Focos ou áreas: ciências humanas. Professores para o meio rural. Ambiental e territorial. Todos os cursos devem ter formação básica em ciências humanas, mov. sociais, filosofia, org. sociedade.
Medicina alternativa, medicina social.
No documento: crítica à universidade existente e ao modelo de desenvolvimento para o país.
Diretrizes
Prioridade para as populações pobres e excluídas – inclusão social -
Princípios pedagógicos: ensino, pesquisa, extensão, empoderamento social dos pobres e excluídos.
Reprodução e produção e socialização do conhecimento e de empoderamento social.
Áreas: cultura, arte, música, ambiental, urbana, saneamento, educação, saúde, economia social e solidária, ciências humanas, turismo, tecnologias, sistemas locais de produção. (Marlene)
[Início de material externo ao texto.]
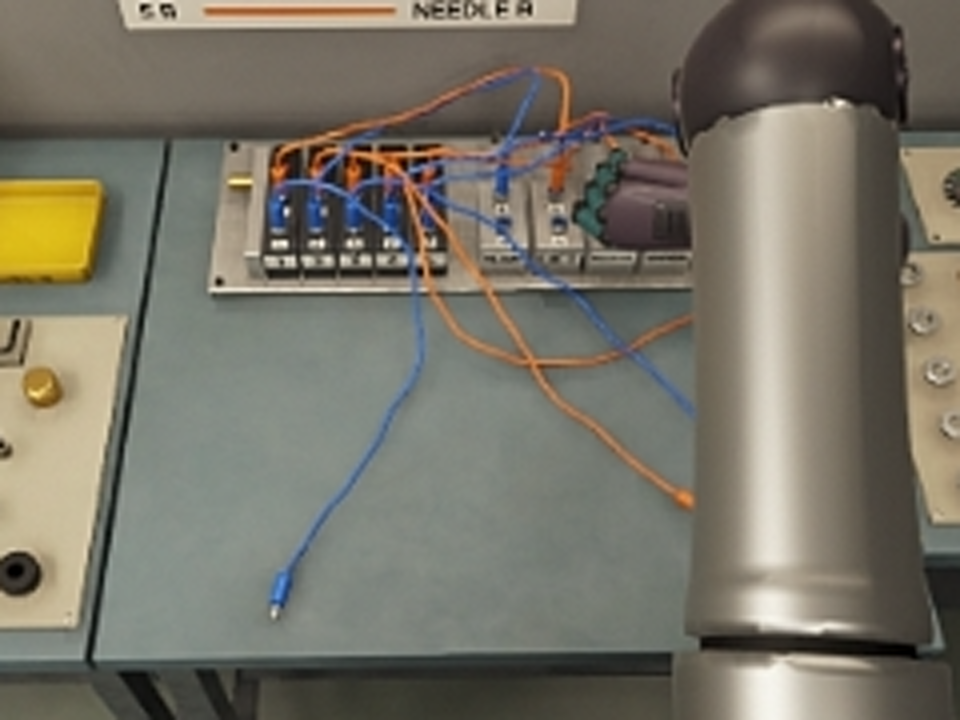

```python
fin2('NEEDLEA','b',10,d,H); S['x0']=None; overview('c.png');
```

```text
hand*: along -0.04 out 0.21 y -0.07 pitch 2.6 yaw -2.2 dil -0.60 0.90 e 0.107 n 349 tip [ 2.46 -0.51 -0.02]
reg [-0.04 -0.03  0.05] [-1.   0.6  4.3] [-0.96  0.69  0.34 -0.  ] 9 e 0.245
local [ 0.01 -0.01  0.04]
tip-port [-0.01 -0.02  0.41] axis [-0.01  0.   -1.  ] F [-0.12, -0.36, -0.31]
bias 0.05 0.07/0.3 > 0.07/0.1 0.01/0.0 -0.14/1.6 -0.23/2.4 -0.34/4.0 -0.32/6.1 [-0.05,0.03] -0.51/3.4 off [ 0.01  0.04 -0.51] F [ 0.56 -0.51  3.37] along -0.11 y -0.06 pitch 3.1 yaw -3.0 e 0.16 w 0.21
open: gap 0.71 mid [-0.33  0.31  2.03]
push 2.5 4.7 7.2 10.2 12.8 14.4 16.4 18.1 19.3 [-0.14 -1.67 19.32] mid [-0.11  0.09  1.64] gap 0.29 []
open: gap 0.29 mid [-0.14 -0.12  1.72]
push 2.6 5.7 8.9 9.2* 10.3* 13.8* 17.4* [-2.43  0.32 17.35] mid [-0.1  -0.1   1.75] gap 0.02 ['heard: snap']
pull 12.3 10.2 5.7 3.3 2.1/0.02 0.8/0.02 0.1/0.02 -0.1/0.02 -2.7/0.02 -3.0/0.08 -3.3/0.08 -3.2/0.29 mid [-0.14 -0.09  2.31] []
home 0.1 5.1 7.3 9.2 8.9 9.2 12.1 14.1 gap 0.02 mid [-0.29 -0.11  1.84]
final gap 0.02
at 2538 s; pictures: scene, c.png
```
Universidade pública federal popular, e isso demarca a universidade – Movimentos. (Elemar Cezimbra)
Alternativa que seja diferente.
Gestão com participação dos movimentos populares.(Everson – Estudantes)
Discussão do acesso à universidade para além do vestibular – como com essa legislação? (Dirceu Dresch)
Universidade constituída a partir da concepção do desenvolvimento regional. Cursos que atendam às necessidades do campo e da região e pensar o desenvolvimento e do campo. Tecnologias adequadas para a agricultura familiar. Concepção de desenvolvimento a partir dos movimentos sociais. (Severine)
Princípios da autonomia, democracia, acesso aos mais pobres – Conceito (Ivar Pavan)
Garantir a democracia universitária e o acesso diferenciado para agricultores familiares, camponeses, pobres da cidade e movimentos sociais. (Marcon)
(MST – Mulher) – Universidade focada na soberania alimentar e alternativas na saúde.
Acesso: a partir das indicações dos movimentos sociais e suas experiências educativas. Seleção: Via memorial e histórico de vida.
Retorno social de quem estuda em ensino público, após o processo de formação. (João Pedro)
Não pode ser voltada somente para a agricultura, mas também para as populações pobres da cidade. (João Pedro)
(Adão Preto – Gab.) pensar proposta para Conselho Universitário.
(Rosane) Integração com outros países, que tem experiências populares. Formas alternativas para além da regular de acesso e participação dos alunos. Alternância.
(Anacleto) – Sistema de cotas deve ser discutido. Cursos voltados para os agricultores familiares e camponeses, trabalhadores urbanos. Mais importante: educação popular e universidade garantam inclusão social;
Não bastam só vários campi: é preciso diversificar os cursos.
(Zeca) Democrática, acesso para os mais diversos setores.
Movimento pró-universidade
Comitês Municipais.(Marlene)
Participação dos estudantes e suas organizações na coordenação política.
Construir universidade de fora para dentro.
Temos que centralizar, formar comitê, para ter um representante bem claro no processo de interlocução com o governo.(Marcon)
Ampliar o apoio político.(Marcon)
Instrumentos de mobilização
Seminários de debate (Marlene) Atos regionais.(Severine)
Ações
Mobilização em São Miguel das Missões (Marlene)
Construção de aliados no Congresso, onde vai ser aprovado o projeto.